Democrats “ought to be happy with Clayton,” said Thune, adding that he’s a “good” and “solid” pick.

Sen. Mark Warner of Virginia, the top Democrat on the Senate Intelligence Committee, floated Sunday to CBS News that Clayton could be confirmed this week if every senator cooperates.

Senate Intelligence will hold a hearing Wednesday on Clayton’s nomination. If every member of the panel agrees, he could then get a committee vote Thursday. Confirming Clayton on the Senate floor hours later would require getting agreement from every senator to speed up the process. Opposition from a single member will punt Clayton’s confirmation to next week.

Confirming Clayton Thursday would, crucially, limit — and potentially circumvent — Pulte from becoming acting director of national intelligence, which Trump has slated to take place Friday, June 19.

The president’s decision to put Pulte in charge after Tulsi Gabbard’s departure at the helm of the Office of National Intelligence sparked bipartisan pushback, with Democrats saying they will withhold support for extending Section 702 of the Foreign Intelligence Surveillance Act while Pulte is in the acting role. Congress allowed the key government spy authority lapse last Friday without a deal.
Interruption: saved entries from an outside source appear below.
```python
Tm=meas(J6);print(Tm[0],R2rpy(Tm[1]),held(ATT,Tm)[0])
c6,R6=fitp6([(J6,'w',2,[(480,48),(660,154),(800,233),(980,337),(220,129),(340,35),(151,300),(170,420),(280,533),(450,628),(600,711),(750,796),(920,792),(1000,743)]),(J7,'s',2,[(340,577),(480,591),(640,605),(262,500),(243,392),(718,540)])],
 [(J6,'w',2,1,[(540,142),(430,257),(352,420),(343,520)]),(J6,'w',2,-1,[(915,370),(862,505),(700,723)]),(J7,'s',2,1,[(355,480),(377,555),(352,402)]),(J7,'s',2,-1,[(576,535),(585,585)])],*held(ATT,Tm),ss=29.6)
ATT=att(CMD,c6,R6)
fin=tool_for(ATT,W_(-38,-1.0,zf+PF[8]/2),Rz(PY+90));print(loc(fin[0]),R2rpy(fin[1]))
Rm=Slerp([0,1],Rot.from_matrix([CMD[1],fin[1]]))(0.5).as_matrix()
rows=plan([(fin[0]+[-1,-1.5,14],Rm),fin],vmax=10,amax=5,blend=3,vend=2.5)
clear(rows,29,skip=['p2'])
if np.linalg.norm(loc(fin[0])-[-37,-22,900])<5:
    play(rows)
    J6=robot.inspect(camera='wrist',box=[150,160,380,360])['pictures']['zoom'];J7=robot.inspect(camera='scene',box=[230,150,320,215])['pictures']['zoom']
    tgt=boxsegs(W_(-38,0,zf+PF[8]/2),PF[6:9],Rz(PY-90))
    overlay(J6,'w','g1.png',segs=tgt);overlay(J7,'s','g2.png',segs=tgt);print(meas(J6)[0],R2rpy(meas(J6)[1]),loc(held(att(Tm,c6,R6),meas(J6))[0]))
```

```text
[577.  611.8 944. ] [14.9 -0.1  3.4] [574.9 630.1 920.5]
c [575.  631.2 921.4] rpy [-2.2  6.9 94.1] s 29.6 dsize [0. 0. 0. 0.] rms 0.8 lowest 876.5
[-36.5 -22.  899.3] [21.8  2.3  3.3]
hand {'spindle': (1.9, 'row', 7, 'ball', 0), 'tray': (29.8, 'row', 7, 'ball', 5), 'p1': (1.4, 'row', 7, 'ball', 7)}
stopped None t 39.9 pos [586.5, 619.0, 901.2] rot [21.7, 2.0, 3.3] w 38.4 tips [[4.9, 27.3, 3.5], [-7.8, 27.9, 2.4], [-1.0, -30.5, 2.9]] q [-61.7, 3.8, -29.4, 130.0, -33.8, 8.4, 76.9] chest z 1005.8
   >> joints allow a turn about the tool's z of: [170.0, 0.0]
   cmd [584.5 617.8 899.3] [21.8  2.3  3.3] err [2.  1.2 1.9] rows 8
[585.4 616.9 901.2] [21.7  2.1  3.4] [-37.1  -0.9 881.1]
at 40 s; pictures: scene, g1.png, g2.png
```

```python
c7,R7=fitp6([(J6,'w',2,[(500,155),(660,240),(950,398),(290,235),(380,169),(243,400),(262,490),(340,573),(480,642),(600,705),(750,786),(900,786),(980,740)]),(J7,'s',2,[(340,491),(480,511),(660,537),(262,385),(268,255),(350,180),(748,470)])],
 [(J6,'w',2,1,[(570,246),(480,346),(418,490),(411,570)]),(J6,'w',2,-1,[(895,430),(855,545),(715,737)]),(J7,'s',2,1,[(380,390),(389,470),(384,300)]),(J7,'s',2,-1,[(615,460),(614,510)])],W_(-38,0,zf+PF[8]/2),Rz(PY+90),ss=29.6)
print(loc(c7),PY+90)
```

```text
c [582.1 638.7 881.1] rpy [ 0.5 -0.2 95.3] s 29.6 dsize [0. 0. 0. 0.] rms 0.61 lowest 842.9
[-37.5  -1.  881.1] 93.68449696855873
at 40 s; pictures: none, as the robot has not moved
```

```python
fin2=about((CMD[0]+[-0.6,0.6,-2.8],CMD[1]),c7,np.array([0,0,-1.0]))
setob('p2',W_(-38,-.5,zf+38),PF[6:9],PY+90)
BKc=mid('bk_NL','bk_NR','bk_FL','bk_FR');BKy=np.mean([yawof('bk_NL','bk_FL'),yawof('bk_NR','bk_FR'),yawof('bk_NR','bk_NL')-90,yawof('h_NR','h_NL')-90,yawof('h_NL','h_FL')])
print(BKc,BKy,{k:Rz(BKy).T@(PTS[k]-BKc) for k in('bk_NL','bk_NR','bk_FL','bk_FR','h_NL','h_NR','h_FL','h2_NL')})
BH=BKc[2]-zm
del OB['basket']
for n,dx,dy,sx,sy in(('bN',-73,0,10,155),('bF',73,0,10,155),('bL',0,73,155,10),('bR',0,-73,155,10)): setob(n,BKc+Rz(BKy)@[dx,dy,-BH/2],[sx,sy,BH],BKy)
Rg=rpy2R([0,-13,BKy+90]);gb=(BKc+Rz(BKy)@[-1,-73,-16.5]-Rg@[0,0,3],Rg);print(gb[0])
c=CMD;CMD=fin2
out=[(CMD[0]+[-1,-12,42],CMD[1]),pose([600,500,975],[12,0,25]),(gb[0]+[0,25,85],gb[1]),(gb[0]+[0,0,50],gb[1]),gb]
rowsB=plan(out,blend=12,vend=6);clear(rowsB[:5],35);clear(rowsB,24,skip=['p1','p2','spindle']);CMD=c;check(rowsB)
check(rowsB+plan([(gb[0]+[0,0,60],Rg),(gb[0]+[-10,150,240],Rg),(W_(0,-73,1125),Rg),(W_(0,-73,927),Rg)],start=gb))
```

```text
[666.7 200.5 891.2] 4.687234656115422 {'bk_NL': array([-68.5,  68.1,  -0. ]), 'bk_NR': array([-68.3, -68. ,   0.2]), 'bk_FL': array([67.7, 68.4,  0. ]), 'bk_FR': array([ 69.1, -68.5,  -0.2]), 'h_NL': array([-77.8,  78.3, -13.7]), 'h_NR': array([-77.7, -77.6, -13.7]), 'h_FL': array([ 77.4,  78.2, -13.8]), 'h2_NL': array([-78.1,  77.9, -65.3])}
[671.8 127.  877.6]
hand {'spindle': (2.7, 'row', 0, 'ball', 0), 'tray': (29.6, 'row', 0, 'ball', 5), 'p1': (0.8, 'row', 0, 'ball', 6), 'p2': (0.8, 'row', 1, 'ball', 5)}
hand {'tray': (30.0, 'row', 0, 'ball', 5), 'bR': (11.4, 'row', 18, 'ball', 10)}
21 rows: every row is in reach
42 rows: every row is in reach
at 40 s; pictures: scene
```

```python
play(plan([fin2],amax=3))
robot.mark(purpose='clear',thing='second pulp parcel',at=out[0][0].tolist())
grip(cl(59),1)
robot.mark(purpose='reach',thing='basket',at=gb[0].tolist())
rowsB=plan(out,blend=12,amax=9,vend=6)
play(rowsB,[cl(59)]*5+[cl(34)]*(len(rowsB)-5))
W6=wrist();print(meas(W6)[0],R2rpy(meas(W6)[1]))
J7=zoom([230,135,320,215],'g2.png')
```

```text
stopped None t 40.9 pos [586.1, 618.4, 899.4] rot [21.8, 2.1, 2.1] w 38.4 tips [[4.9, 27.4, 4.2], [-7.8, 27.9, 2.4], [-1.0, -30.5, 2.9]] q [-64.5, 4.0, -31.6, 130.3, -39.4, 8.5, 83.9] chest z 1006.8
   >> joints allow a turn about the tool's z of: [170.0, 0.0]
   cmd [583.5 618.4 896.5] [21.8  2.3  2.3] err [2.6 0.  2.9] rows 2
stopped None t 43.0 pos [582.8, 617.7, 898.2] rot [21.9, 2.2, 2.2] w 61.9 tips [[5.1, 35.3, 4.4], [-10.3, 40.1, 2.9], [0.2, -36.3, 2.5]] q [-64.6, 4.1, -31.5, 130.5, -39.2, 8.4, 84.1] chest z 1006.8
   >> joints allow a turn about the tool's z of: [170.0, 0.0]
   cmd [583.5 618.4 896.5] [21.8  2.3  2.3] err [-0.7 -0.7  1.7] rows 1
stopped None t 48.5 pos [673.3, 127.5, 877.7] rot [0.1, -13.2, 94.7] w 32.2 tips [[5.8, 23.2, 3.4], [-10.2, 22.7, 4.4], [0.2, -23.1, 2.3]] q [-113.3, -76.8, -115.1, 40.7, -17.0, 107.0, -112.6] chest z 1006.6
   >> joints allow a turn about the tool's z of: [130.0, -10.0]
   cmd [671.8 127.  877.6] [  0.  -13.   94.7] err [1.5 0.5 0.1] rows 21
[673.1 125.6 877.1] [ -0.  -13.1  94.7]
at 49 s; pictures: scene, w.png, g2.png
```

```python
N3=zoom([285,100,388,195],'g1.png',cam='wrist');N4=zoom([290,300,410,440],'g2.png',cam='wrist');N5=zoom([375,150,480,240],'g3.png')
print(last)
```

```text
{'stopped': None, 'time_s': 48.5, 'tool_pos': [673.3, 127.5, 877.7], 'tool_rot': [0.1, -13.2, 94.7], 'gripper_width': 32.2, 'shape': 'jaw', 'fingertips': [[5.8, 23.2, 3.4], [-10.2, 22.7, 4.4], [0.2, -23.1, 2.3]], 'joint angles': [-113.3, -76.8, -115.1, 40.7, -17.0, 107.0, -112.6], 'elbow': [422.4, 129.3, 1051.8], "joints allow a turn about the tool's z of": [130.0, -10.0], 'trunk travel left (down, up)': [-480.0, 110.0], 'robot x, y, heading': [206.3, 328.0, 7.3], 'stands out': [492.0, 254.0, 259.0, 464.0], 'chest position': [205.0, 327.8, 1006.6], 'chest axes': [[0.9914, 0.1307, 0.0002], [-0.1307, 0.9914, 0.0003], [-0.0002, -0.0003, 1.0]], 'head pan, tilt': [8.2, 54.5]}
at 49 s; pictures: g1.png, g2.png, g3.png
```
Trump threw another curveball into a FISA extension over the weekend when he posted on social media that he was against reauthorizing Section 702 unless a GOP elections bill is attached. That bill, known as the SAVE America Act, does not have the votes to get through Congress.

Thune threw cold water Monday on tying the two issues together.

“Yeah, he’s, as you know, passionate about getting that done and wants to use every opportunity to take a shot at it,” Thune said of Trump and his desire to enact the elections bill.

But, Thune said, “we can’t get FISA done” if the policies are linked.